The NKU concluded that the ministry failed to assess the subsidised projects properly. “The state of the environment and landscape has not improved markedly and in some respects it has even worsened,” NKU spokeswoman Olga Malkova said.
The Environment Ministry rejected the NKU’s conclusion that the state of the environment worsened.
The ministry decided on the finances from the EU funds and from the Czech state budget, namely from the Operational Programme Environment and two national projects.
Despite the subsidies, the arable land area decreased as well as the area of non-fragmented landscape, or habitats that are not discontinued by roads, fences or buildings, the NKU writes in the report. The situation of watercourses is not good either, Malkova said.
But the ministry said the decrease in arable land area and the state of watercourses do not show the general state of environment protection.
The ministry’s spokeswoman Petra Roubickova said the gradual improvement of the state of the environment has been proven by a high number of new specially protected areas. The maintenance of these areas is covered from the Operational Programme Environment, she told CTK.
Roubickova said the return of big predatory animals to Czech territory is another factor showing that the subsidies have been effective.
Thanks to the subsidies, thousands of water bodies have been created, in which rare animals can live, she said. Subsidies went to the protection of particular plant and animal species, the suppression of invasive species and the building of nature trails and restoration of footpaths, she added.

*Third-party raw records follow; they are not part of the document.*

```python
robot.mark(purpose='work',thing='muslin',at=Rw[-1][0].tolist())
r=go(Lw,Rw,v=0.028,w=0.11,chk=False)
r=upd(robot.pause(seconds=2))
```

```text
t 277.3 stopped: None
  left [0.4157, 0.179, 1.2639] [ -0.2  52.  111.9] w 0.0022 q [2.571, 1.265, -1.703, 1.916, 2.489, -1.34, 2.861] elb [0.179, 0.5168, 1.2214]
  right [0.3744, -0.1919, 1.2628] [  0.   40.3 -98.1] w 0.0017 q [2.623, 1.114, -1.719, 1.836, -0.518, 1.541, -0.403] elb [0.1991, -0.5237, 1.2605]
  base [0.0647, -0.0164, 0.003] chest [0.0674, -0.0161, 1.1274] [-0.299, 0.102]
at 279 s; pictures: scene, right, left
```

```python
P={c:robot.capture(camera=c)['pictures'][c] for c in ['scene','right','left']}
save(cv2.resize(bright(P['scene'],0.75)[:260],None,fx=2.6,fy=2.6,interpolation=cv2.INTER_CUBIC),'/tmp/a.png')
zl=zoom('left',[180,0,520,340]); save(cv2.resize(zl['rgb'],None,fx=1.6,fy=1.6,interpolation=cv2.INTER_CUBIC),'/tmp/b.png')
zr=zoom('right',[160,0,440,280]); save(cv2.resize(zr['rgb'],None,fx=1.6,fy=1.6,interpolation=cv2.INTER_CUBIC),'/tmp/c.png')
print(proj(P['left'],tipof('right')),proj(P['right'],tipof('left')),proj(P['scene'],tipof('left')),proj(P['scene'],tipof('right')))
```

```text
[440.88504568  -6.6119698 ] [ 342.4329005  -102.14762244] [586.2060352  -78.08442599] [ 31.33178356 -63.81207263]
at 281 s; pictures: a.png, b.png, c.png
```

But Malkova said the ministry could not assess the effects of the subsidised projects because it did not set concrete and measurable goals within the subsidised programmes.
Within the new programme period (2014-2020), the goals have been set in a better way, she said.
Malkova said the Czech Republic received the second highest sum in support of biodiversity and environment protection among EU member countries.
The results of the subsidy programmes considerably exceeded the ministry’s expectations, but this was due to the unreasonably low expectations. For example, the ministry said it would grant subsidies to at least 150 projects and it eventually subsidised 2213 projects, according to the NKU report.
Malkova said a 2014 report by the European Court of Auditors revealed similar deficiencies in the work of the ministry.
Roubickova said the ministry cannot rule out negative impacts of many factors on the state of the environment, such as industrial and transport development, and it cannot assess their influence on the goals of the subsidy programmes.
“One therefore cannot deduce from the general state of the environment whether the factors of the programmes were correctly set and whether the programmes were successful,” she said.
Moreover, the effect of most of the investments in environment protection cannot be measured a few months after the completion of a particular project, Roubickova said.